Public access to GIS information
LPD is one of a handful of police agencies that makes available interactive near-realtime crime mapping applications on the Internet. The department uses both ArcIMS and MapObjects applications. The most recent addition, CrimeView Community from the Omega Group, offers extensive query capability. The department deployed its first interactive web mapping application in April, 1999. In this MapObjects application, selected offenses including murder, robbery, assault, burglary, narcotics offenses, vandalism, and larceny from automobile are available with limited query capability. This data is available city wide for the current calendar year. Separate projects for the preceding two calendar years are also on-line. To protect the confidentiality of victims, all data fields except case number and date are redacted from the data Mapping applications are accompanied by links to more detailed information about interpreting maps and understanding geocoding.
In addition to the interactive application, the department makes available more complete and extensive tables of significant police incidents at the neighborhood level. This application allows citizens to navigate to their own immediate neighborhood, then access a table of incidents within the past 60 days. Addresses are padded out to the block number, certain offenses are redacted to protect victims (sexual assault, child abuse, missing persons), and some offenses (shoplifting and check offenses) are redacted to avoid slowing download times. Although both of these applications require either good patience or fast connections, they are quite well used. Together, these applications are generating 50,000 to 60,000 hits monthly on the police department's website. All of these applications employ scripts and routines that automate their daily update, requiring only occasional and minimal attention from staff.
The public also receives limited GIS crime trend information in printed form. Lincoln's daily newspaper, the Lincoln Journal Star, began publishing crime maps in 1999. The Journal Star presently publishes three maps weekly, Thursday through Saturday. These are simple layouts that display the past weeks' vandalism, auto theft and larceny from auto, and burglary.
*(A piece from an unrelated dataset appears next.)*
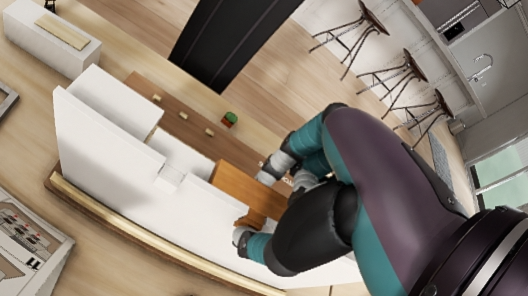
The paper is presently working on methods for publishing tabular information about these crimes along with the maps. LPD produces these layouts on Wednesday mornings for the Journal Star. Text files are exported in .csv format, and layouts as encapsulated PostScript files. These files are then emailed to the newspaper's graphic arts department. The entire process is completed in about 15 minutes.
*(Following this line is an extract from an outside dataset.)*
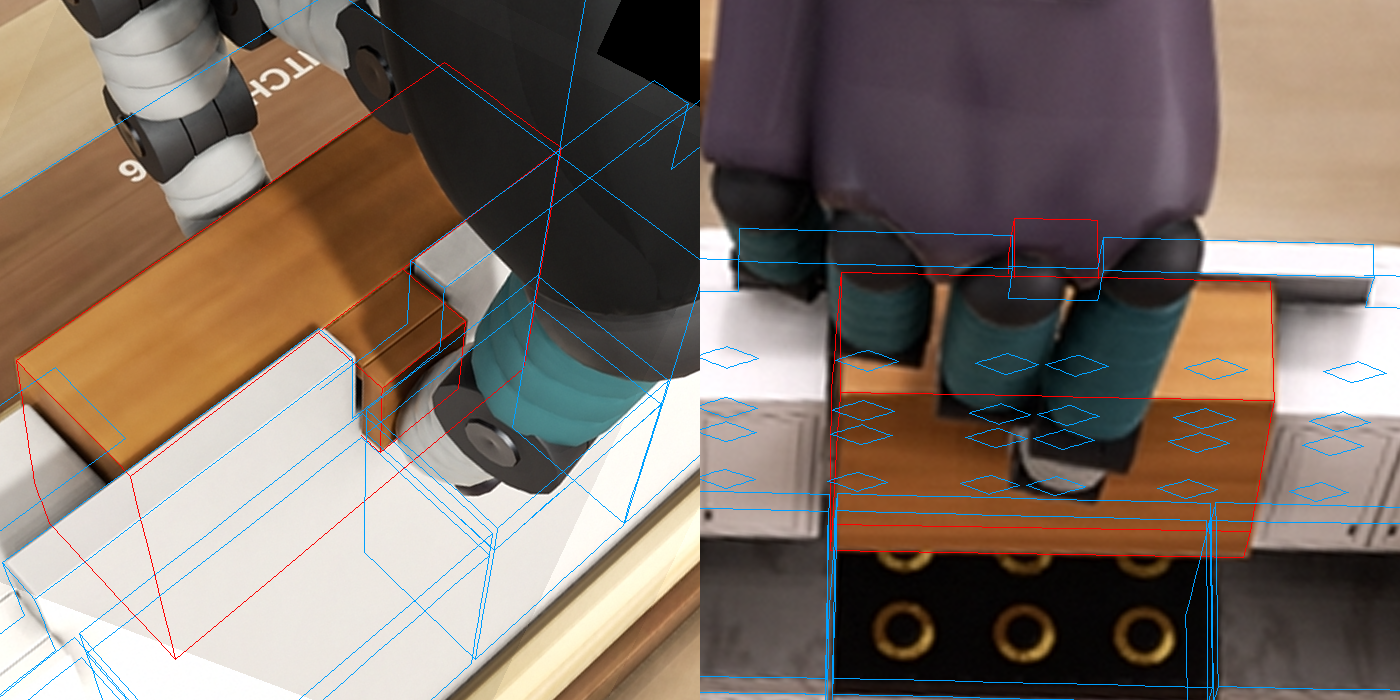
The City/County Information Services Division controls and maintains a growing number of on-line interactive mapping applications on the City/County web site, including applications from the Police Department, Parks and Recreation Department, Planning Department, and County Assessor's Office. The Assessor's application, in particular, is an outstanding example of the capabilities. A parcel level map is linked to the detailed records in the Assessor's Oracle database, which is in turn linked to a digital image of the premises, and to digital images of instruments held by the Register of Deeds.